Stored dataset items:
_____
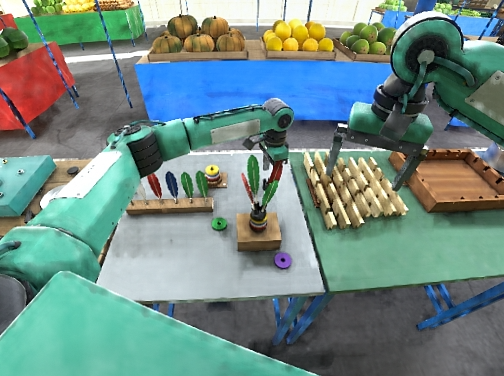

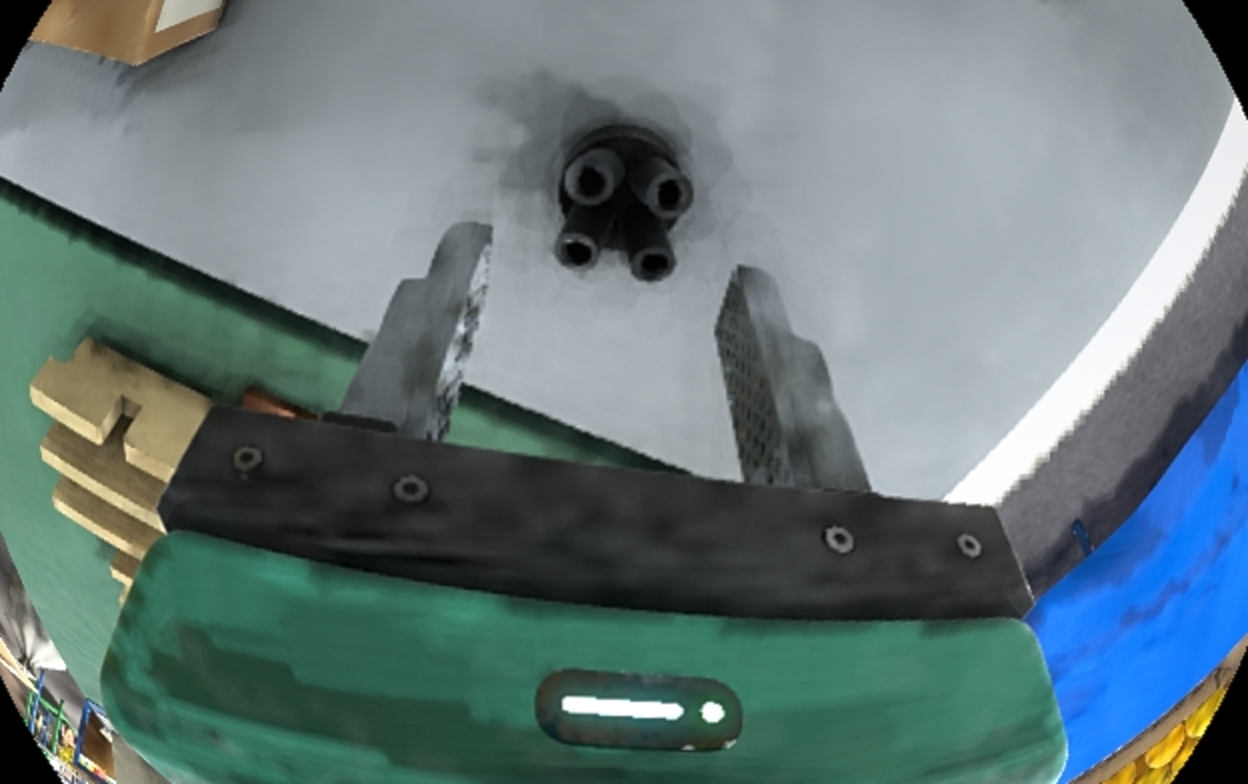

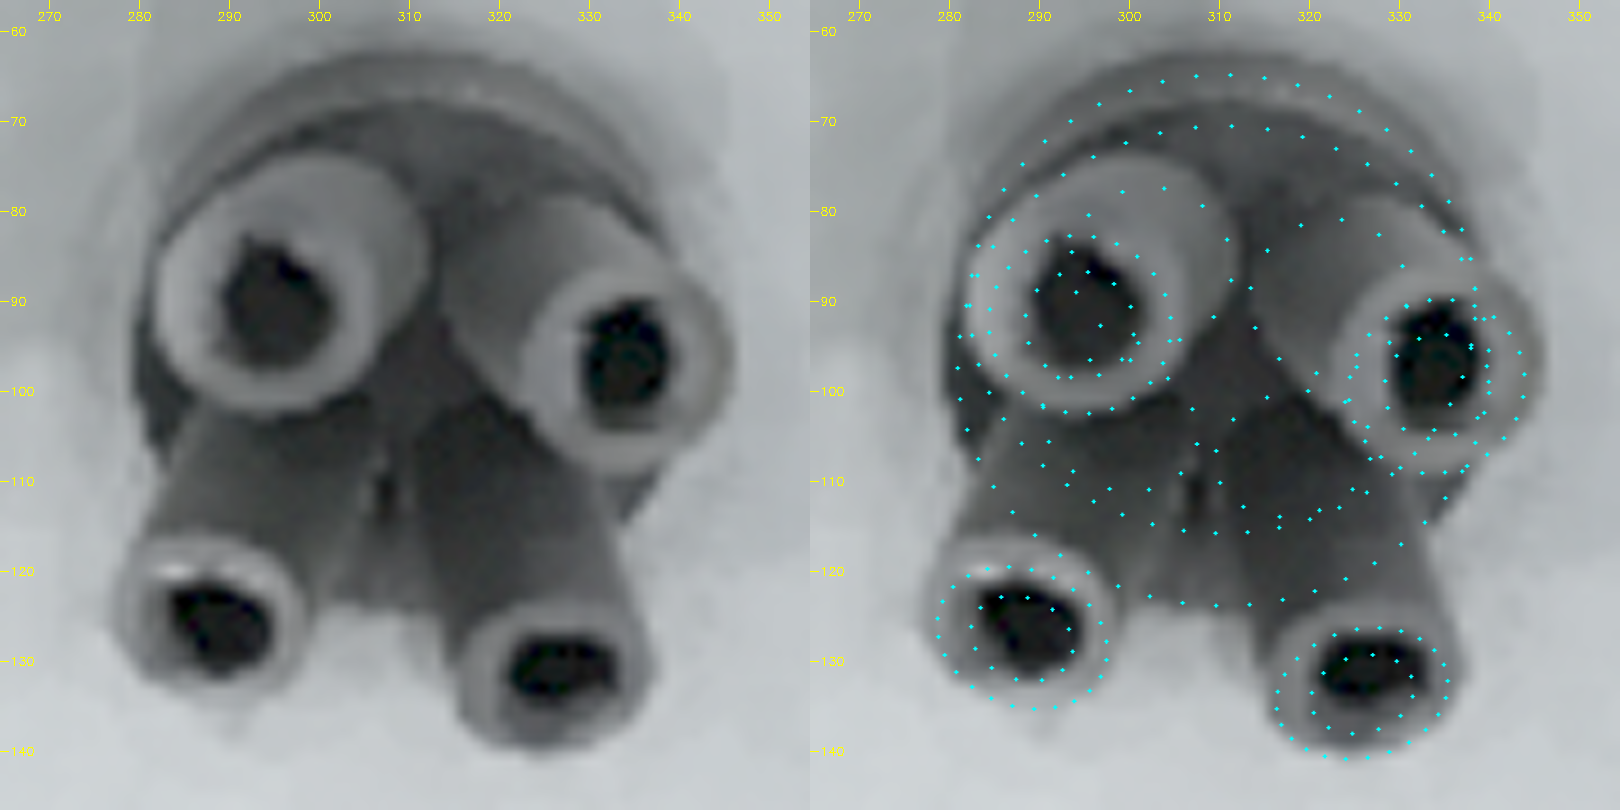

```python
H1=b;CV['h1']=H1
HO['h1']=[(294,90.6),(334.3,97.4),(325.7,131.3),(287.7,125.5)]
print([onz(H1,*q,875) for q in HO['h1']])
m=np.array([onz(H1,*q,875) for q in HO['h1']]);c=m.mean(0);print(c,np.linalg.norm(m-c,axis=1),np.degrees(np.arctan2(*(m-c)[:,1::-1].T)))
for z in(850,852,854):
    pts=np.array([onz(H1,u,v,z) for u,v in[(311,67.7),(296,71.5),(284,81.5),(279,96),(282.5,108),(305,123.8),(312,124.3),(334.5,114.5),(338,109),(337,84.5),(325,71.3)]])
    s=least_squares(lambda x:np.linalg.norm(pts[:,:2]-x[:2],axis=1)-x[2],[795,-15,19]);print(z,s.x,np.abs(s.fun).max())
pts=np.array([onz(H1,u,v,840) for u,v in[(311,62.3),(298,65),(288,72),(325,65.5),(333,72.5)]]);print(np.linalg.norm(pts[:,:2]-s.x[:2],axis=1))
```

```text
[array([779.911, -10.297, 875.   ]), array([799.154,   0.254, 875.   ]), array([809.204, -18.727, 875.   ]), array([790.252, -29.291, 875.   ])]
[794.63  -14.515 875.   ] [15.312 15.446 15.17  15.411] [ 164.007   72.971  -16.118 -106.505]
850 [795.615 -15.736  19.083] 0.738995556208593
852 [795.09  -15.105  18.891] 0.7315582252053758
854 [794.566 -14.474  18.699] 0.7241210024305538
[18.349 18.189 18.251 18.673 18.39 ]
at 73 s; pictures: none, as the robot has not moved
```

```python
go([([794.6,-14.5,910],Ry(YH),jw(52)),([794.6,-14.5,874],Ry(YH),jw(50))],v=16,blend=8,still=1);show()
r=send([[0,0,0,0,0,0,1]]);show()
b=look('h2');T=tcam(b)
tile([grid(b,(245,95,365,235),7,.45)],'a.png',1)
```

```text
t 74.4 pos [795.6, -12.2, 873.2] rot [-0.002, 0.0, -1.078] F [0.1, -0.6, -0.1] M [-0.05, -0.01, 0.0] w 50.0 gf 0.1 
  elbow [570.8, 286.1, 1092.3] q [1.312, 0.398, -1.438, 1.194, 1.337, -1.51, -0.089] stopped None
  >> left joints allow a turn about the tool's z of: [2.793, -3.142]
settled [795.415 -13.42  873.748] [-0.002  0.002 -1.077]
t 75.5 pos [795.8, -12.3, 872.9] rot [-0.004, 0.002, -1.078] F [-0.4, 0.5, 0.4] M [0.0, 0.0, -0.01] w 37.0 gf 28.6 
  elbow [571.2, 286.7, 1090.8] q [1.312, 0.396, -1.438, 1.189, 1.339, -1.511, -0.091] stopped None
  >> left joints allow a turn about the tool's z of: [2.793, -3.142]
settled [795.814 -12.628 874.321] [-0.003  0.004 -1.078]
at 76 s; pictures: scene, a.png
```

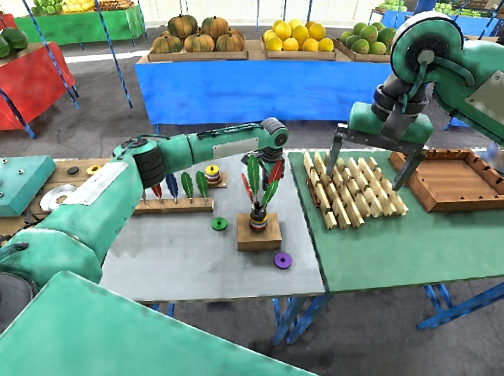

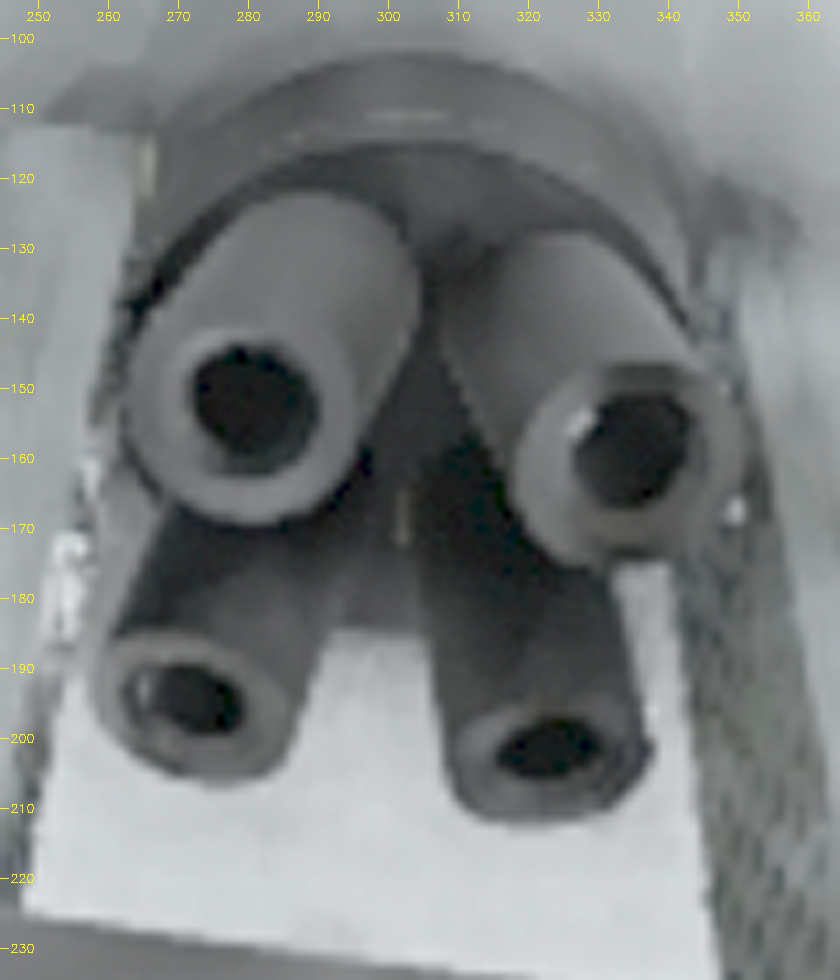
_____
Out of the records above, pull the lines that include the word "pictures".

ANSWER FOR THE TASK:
at 73 s; pictures: none, as the robot has not moved
at 76 s; pictures: scene, a.png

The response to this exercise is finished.